Tanto para o autismo quanto para a psicose na criança, o trabalho do sujeito com os objetos pulsionais será privilegiado. O olhar, a voz, os alimentos, os excrementos têm um estatuto próprio e nos indicam o modo como a criança é afetada por eles. No caso de Ciro, vê-se como a criança se mostra sensível à voz do Outro e como parece ser, por essa via, sua tentativa de se orientar no mundo.
Considerações Finais
Este breve trabalho, escrito para a discussão clínica do Núcleo de Pesquisa em Psicanálise com Crianças, adverte que alguns casos de psicose infantil podem estar sendo classificados “cientificamente” como síndrome de Asperger. Uma vez que a categoria de psicose na criança foi banida das classificações psiquiátricas atuais, ela acaba por se ver incorporada, desavisadamente, por alguma outra que lhe seja assemelhada.
A psicanálise, atualmente, tende a não confundi-las, mas não deixa de indicar suas semelhanças e as sutilezas que as diferenciam.x O que importa, entretanto, para o psicanalista, é a construção do caso com base na posição do sujeito, nas soluções que ele encontra para lidar com o mundo e seus objetos e em seu trabalho de apropriação de um corpo que lhe é, sempre, estranho.
(1) Nome fictício.
(2) ASPERGER, H. Psicopatias Autísticas na Infância. Arch. Psychiatr. Nervnk., 1944. 117:76-136. (título traduzido do alemão, para melhor entendimento).

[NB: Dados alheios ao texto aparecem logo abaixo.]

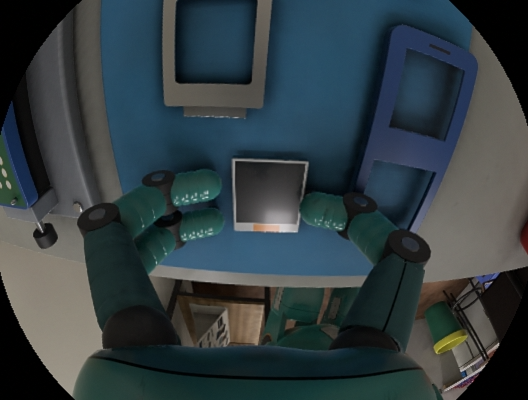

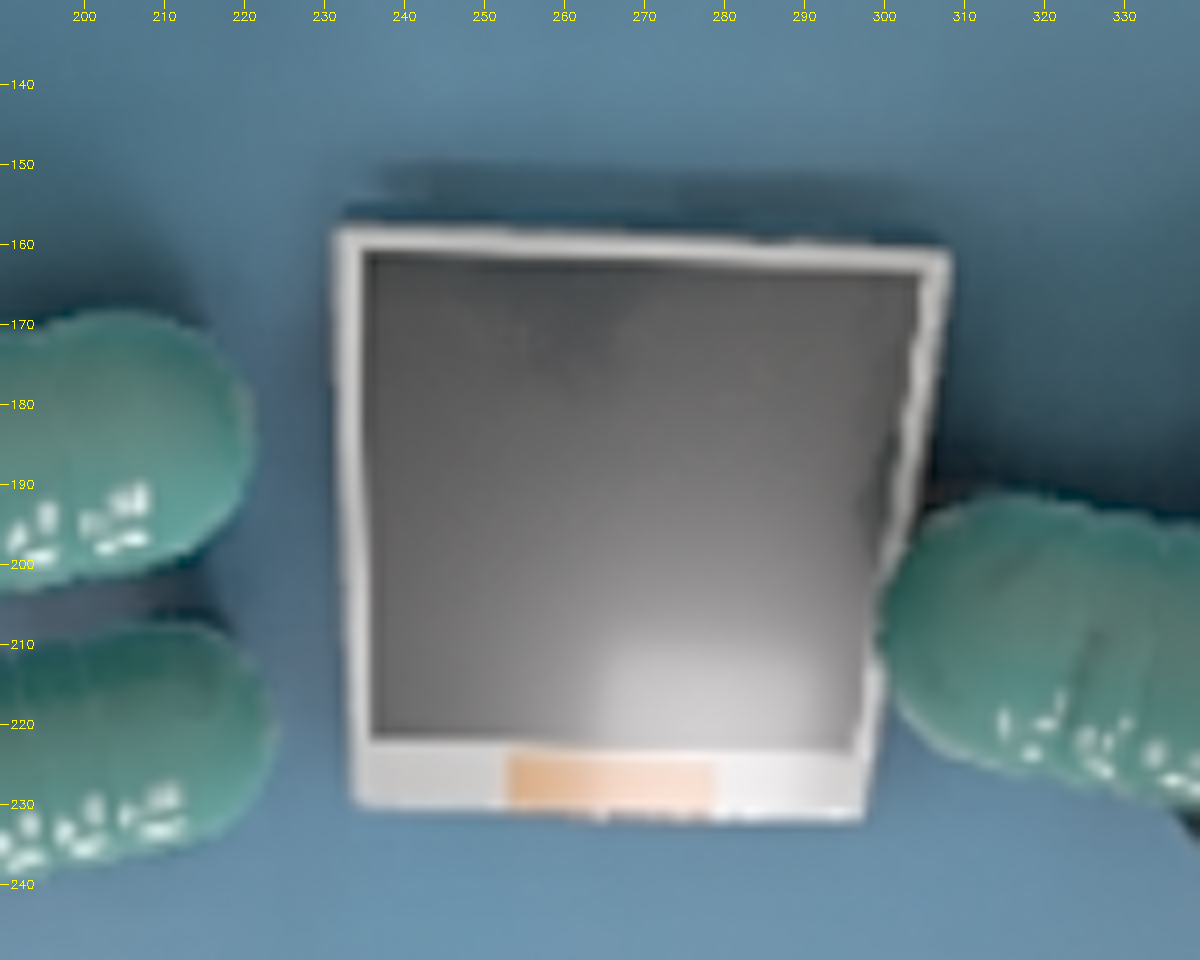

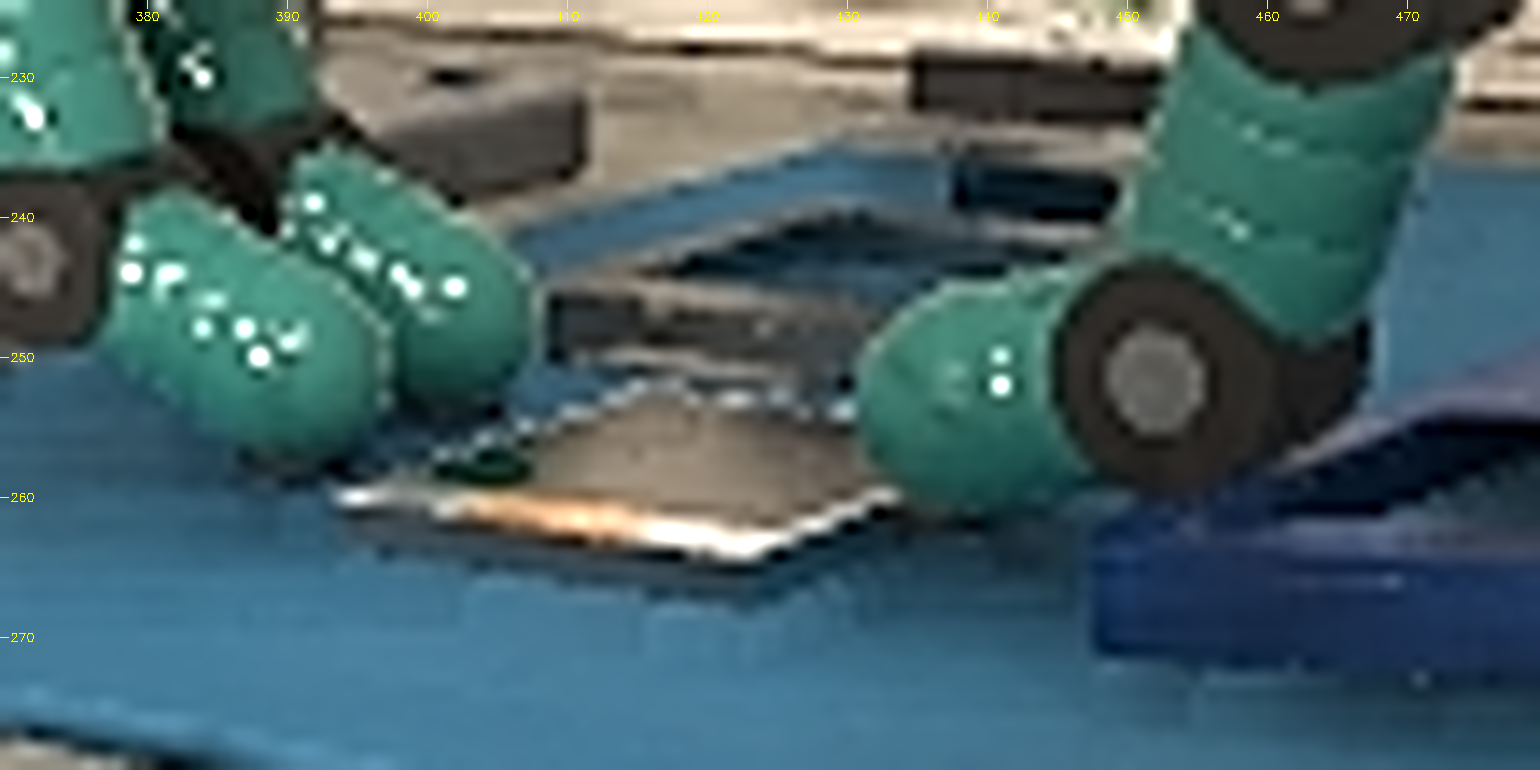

(3) VAN KREVELEN, D.A. Early Infantile Autism and autistic psychopathy. J. Autism Childhood Schizophrenia, 1971. 1(1):82-86.
(4) WING, L. Asperger’s syndrome: a clinical account. Psychol. Med. 1981. 11:115-129.
(5) O DSM (Diagnostic and Statistical Manual of Mental Disorders), da Associação Americana de Psiquiatria, é um dos tratados diagnósticos mais utilizados pela psiquiatria no mundo, ao lado do CID (Classificação Internacional das Doenças), estabelecido pela Organização Mundial de Saúde.
(6) Como exemplo tem-se a escrita, o cálculo, o desenho, dentre outros.
(7) Ou de “alto funcionamento”, na expressão mais corrente em português.
(8) Ciro perguntava com frequência à entrevistadora sobre seus objetos, inclusive sobre “sua netinha” (sic), que ele supunha que ela tinha.
(9) Esses foram elementos presentes na Apresentação de Pacientes realizada com a criança, a qual, no entanto, não será detalhada aqui.
(10) Sobre esse assunto, o leitor pode consultar o texto de PIMENTA, P. & DRUMMOND, C. “Pode o autismo ser diferenciado da esquizofrenia?”, publicado no Almanaque Online no 5, de jul/dez 2009.